We spent a fairly uneventful day making the journey from Yiwu to Menghai and settling into our basic accommodation which we hoped to be able to use as a base for the next few days while we explored surrounding tea mountains. Next morning, we arose early and boarded a bus headed back towards Jinghong, backtracking a little, hoping to jump off half an hour down the road and hitch a lift up the track to Nannuoshan.
As it turned out, once again we had a little more good fortune on our side than we’d even dreamed of hoping for.
As the bus drew out of the station in Menghai, Kathy decided to phone one of the numbers we’d been given by some friends in Kunming of a farmer from Nannuoshan.
It turned out that the farmer, whose name was Erduo, was in Menghai, just a couple of minutes from the bus station. We rushed off the bus to the bemusement of driver and fellow passengers and within 10 minutes we were back on the road to Nannuoshan, this time in a comfy van instead of a crowded bus.

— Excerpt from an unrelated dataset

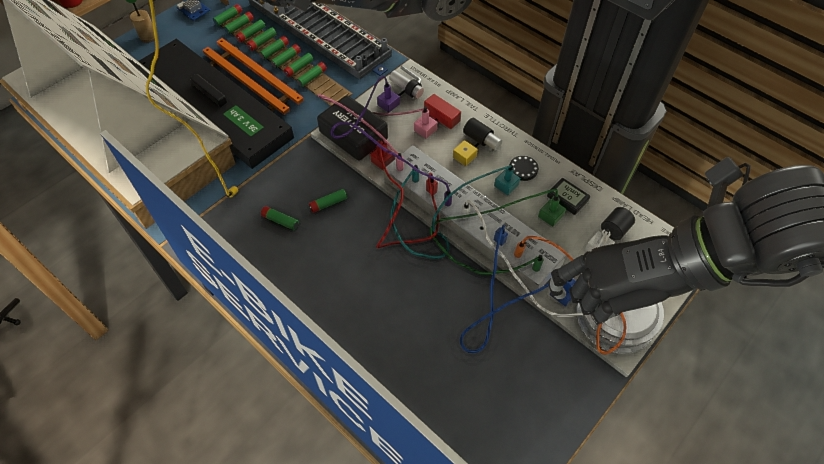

As we drove high into the mountains along a dirt track, I felt very glad to have this friendly guide. Who knows what experiences an alternative scenario would have yielded for us, but having some local knowledge on hand was once again proving invaluable.
We drove past the entrance to his village and up higher into the mountain in search of Nannuoshan’s 1000 year old tea tree. At some point we couldn’t go further, from here we would continue on foot. As we continued along the track gradually the usual forest vegetation beside the path began to change. First some small tea trees, then bigger ones, then some really huge ones. These were much much bigger trees than those we’d come across in Yiwu, and more similar to those I’d encountered in photograph form usually accompanied by someone standing proudly in front.
We took our obligatory tea-tourist photos standing in front of a few big trees, and continued on to find the one true “millenial old tea tree” that Nannuoshan could lay claim to. Unfortunately, for the makers of those bings which make claims of containing leaves from trees of this age, this tree isn’t picked. Being recognised as something of a local heritage piece, this tree has been surrounded by a barbed wire fence and is left to grow according to it’s natural cycle, without being of robbed of it’s leaves a few times a year.
Having seen this local treasure, we headed back to the van to return to Erduo’s house, where his wife and their mothers had produced a beautiful meal for us. Once again we feasted and relaxed in the friendly, open & genuine atmosphere of another tea farmer’s house.